# Boolean reduction clarification

Discussion in 'Homework Help' started by snowrei, Sep 21, 2009.

1. ### snowrei Thread Starter New Member

Sep 21, 2009
2
0
OK so maybe I'm just an idiot but I have a question regarding the following problem.

(x || y || !z) & (!x || !y || z)

Now am I getting this incorrect by assuming that that reduces down to just true?
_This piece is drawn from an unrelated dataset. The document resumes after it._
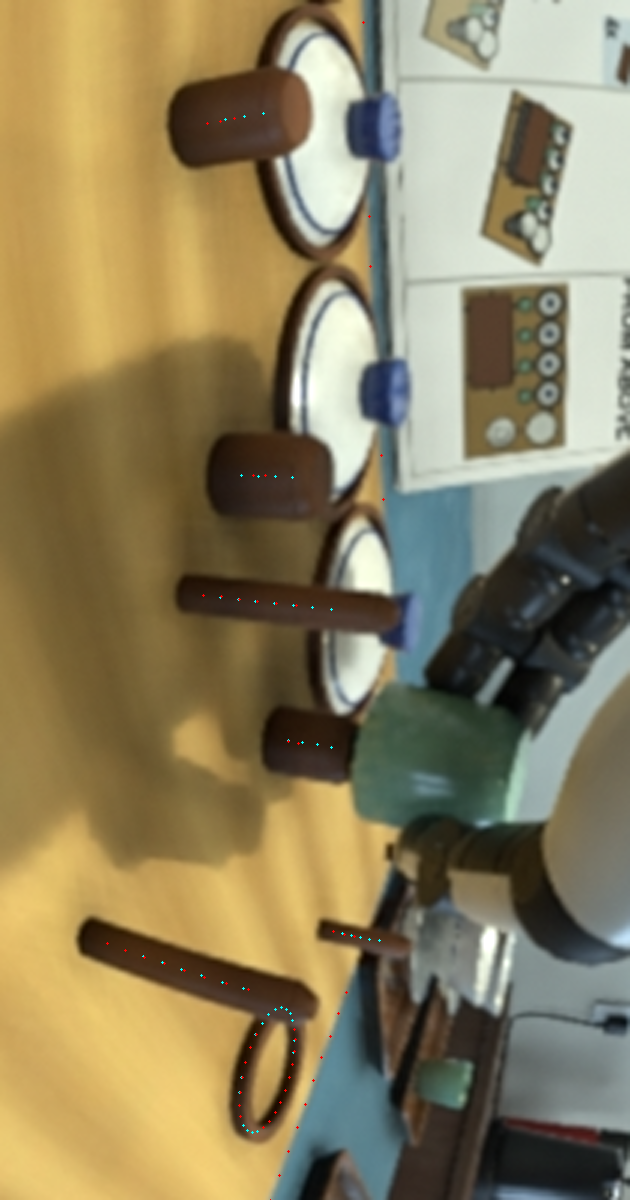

It doesn't seem to work out so any help would be appreciated.

Last edited: Sep 21, 2009
2. ### Ratch New Member

Mar 20, 2007
1,068
4
snowrei,

Why don't you post your problems with notation like this. (x+y+z')(x'+y'+z) ?

Ratch

3. ### snowrei Thread Starter New Member

Sep 21, 2009
2
0
Sorry, I'm trying to reduce the equation down to a minimal form, and if I'm reading the distributive property properly, I can reduce (x+y+z')(x'+y'+z) to xx'+yy'+z'z which reduces to 1.

I don't think that's correct and I'm trying to find the error in my logic.

4. ### Accipiter New Member

Sep 20, 2009
9
0
xx'+yy'+z'z reduces to zero, not one.

Also, I think you have misunderstood the distributive property. You need to distribute each term in (x+y+z') to each term in (x'+y'+z).